Such were the two ladies who, with himself and two children, and at that time one servant, composed the poet's household. They were both, I believe, about twenty-eight years old; and, if the reader inquires about the single point which I have left untouched in their portraiture—viz. the style of their manners—I may say that it was, in some points, naturally of a plain household simplicity, but every way pleasing, unaffected, and (as respects Mrs. Wordsworth) even dignified. Few persons had seen so little as this lady of the world. She had seen nothing of high life, for she had seen little of any. Consequently, she was unacquainted with the conventional modes of behaviour, prescribed in particular situations by high breeding. But, as these modes are little more than the product of dispassionate good sense, applied to the circumstances of the case, it is surprising how few deficiencies are perceptible, even to the most vigilant eye—or, at least, essential deficiencies—in the general demeanour of any unaffected young woman, acting habitually under a sense of sexual dignity and natural courtesy. Miss Wordsworth had seen more of life, and even of good company; for she had lived, when quite a girl, under the protection of Dr. Cookson, a near relative, canon of Windsor, and a personal favourite of the Royal Family, especially of George III. Consequently, she ought to have been the more polished of the two; and yet, from greater natural aptitudes for refinement of manner in her sister-in-law, and partly, perhaps, from her more quiet and subdued manner, Mrs. Wordsworth would have been pronounced very much the more lady-like person.
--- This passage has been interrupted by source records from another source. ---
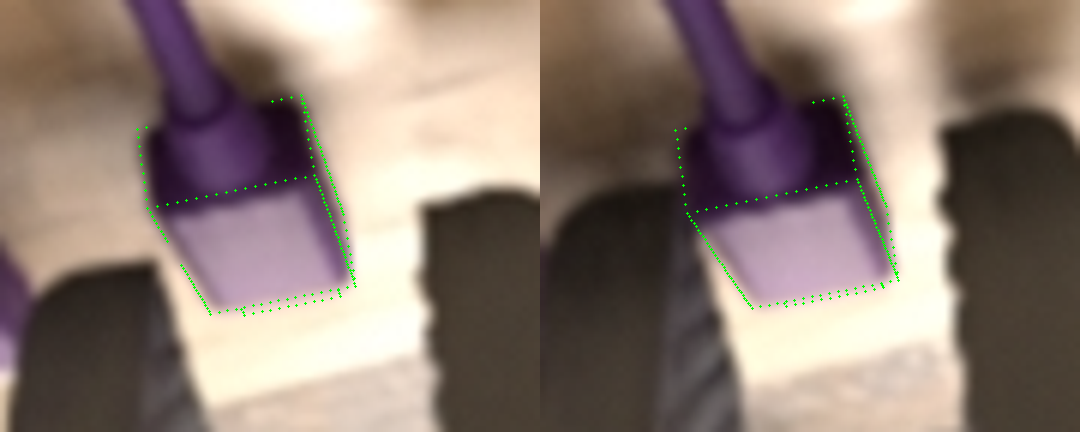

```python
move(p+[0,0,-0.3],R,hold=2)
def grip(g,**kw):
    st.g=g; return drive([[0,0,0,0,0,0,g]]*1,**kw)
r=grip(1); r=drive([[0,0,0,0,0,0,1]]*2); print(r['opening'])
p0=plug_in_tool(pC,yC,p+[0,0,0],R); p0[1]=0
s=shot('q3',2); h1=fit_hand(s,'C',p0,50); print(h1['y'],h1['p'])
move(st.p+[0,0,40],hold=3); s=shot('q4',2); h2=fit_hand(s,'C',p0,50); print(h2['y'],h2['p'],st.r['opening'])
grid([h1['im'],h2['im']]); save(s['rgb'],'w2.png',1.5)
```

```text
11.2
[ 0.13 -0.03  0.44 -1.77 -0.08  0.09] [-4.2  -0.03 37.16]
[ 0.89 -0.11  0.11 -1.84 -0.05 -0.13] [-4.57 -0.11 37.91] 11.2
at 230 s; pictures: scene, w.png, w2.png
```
From the interest which attaches to anybody so nearly connected as these two ladies with a great poet, I have allowed myself a larger latitude than else might have been justifiable in describing them. I now go on with my narrative:—
I was ushered up a little flight of stairs, fourteen in all, to a little drawing-room, or whatever the reader chooses to call it. Wordsworth himself has described the fireplace of this room as his
"Half-kitchen and half-parlour fire."
It was not fully seven feet six inches high, and, in other respects, pretty nearly of the same dimensions as the rustic hall below. There was, however, in a small recess, a library of perhaps three hundred volumes, which seemed to consecrate the room as the poet's study and composing room; and such occasionally it was. But far oftener he both studied, as I found, and composed, on the high road. I had not been two minutes at the fireside, when in came Wordsworth, returning from his friendly attentions to the travellers below, who, it seemed, had been over-persuaded by hospitable solicitations to stay for this night in Grasmere, and to make out the remaining thirteen miles of their road to Keswick on the following day. Wordsworth entered. And "what-like"—to use a Westmoreland as well as a Scottish expression—"what-like" was Wordsworth? A reviewer in "Tait's Magazine," noticing some recent collection of literary portraits, gives it as his opinion that Charles Lamb's head was the finest among them.[96] This remark may have been justified by the engraved portraits; but, certainly, the critic would have cancelled it, had he seen the original heads—at least, had he seen them in youth or in maturity; for Charles Lamb bore age with less disadvantage to the intellectual expression of his appearance than Wordsworth, in whom a sanguine complexion had, of late years, usurped upon the original bronze-tint; and this change of hue, and change in the quality of skin, had been made fourfold more conspicuous, and more unfavourable in its general effect, by the harsh contrast of grizzled hair which had displaced the original brown. No change in personal appearance ever can have been so unfortunate; for, generally speaking, whatever other disadvantages old age may bring along with it, one effect, at least in male subjects, has a compensating tendency—that it removes any tone of vigour too harsh, and mitigates the expression of power too unsubdued. But, in Wordsworth, the effect of the change has been to substitute an air of animal vigour, or, at least, hardiness, as if derived from constant exposure to the wind and weather, for the fine sombre complexion which he once wore, resembling that of a Venetian senator or a Spanish monk.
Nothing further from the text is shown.